Je n’y suis pas allée aussi longtemps que je l’aurais voulu, ou plutôt, au moment où j’y étais je n’avais qu’un souhait, en sortir ; c’est une fois adulte avec des rêves et des projets, mêmes modestes, que j’ai eu ce regret : ne pas être allée assez longtemps à l’école.

Tout cela est pathétique, un mélange nocif de projections et de névrose. C'est pourtant bel et bien le profil de ma construction. Qui me hante encore quand je perds mes billes... L’absence d’école, pas d’études, pas l’école dans le schéma que nous lui connaissons, non. Ni même un autre. Je n’ai aucune idée de ce que devrait être l’école idéale. Je parle de l’école-fantasme, ou encore de l’école-fantôme. Ce qui est pour les uns une réussite et pour les autres un échec, un cauchemar ; ce qui est pour les uns une évidence et les autres un objectif durement conquis, au prix de lourds sacrifices ; ce qui est un souvenir impérissable pour les uns et pour les autres une revanche à prendre, parfois contre elle… Ce qui est un facteur de confiance en soi pour les uns et qui renvoie les autres chaque jour à leur manque de valeur, d’intérêt pour la société et pour eux-mêmes… Je veux parler de cette école-là.

Il m’a fallu découvrir Michel Foucault, vers trente ans, pour entendre en substance que « Les diplômes ne servent à rien, seulement à faire croire à ceux qui n’en ont pas qu’ils ont une importance. »

A 44 ans je sais que l’école est indispensable aux enfants et aux adultes qu’ils seront. Je sais aussi qu’elle n’est pas la garante d’une réussite sociale ni même d’un épanouissement personnel. Après avoir appris, il faut vivre. Et vivre c’est aussi considérer qu’on en sait assez pour s’élancer, courir, s'envoler en toute confiance.

Au moment où j’écris ce billet, je tombe sur ce tweet d’Edwy Plenel qui reprend à sa sauce les vers des Bérurier noir. Ma tasse de café m’échappe.
- Mort aux cons ! - Merci à vous les travailleurs, merci à vous, pas aux patrons !
Bigre ! Les effets du confinement se font sentir ! Je me dis aussitôt qu'il va se faire massacrer sur Twitter. Ça ne rate pas, les commentaires défilent, un flot de vulgarité, de bêtise, de raccourcis, de trivialité, de mauvaise foi... Quelle déception.

Pourtant le côté punk d’Edwy Plenel pour le coup était inattendu, cela méritait des commentaires à la hauteur. Ma 21ème matinée de confinement s’annonçait bien. Ce tweet est infiniment plus adapté à la situation que les belles phrases des défenseurs des travailleurs et des patrons. Qui peut croire que Plenel met sur le même plan Jeff Bezos et l’épicier du coin ? Honnêtement.

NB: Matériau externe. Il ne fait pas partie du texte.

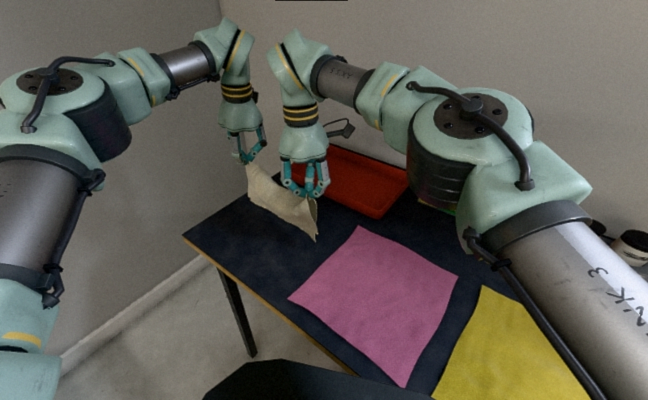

Mais la mayonnaise prend, enfle et ça pogote à mort sur la plateforme. L’envie de renverser la table n’est pas propre aux mauvais élèves, je me réjouis que le confinement laisse échapper des cris, car après tout, que veut-on d’autre pour changer le monde ?

Edwy Plenel a déconfiné le Béru en lui, malgré ses 954,2 K d’adonnés, sachant qu’il ne pourrait pas revenir en arrière. Je dis bravo. Le coup du balcon m’échappe - les travailleurs hospitaliers détestent à raison les gens qui applaudissent au balcon et votent Macron le reste de l’année – mais j’imagine que le journaliste y aura vu un élan d’unité… On ne peut pas demander à un vers punk de faire dans le détail. L’essentiel est ce coup de latte du Gauche qui fait du bien.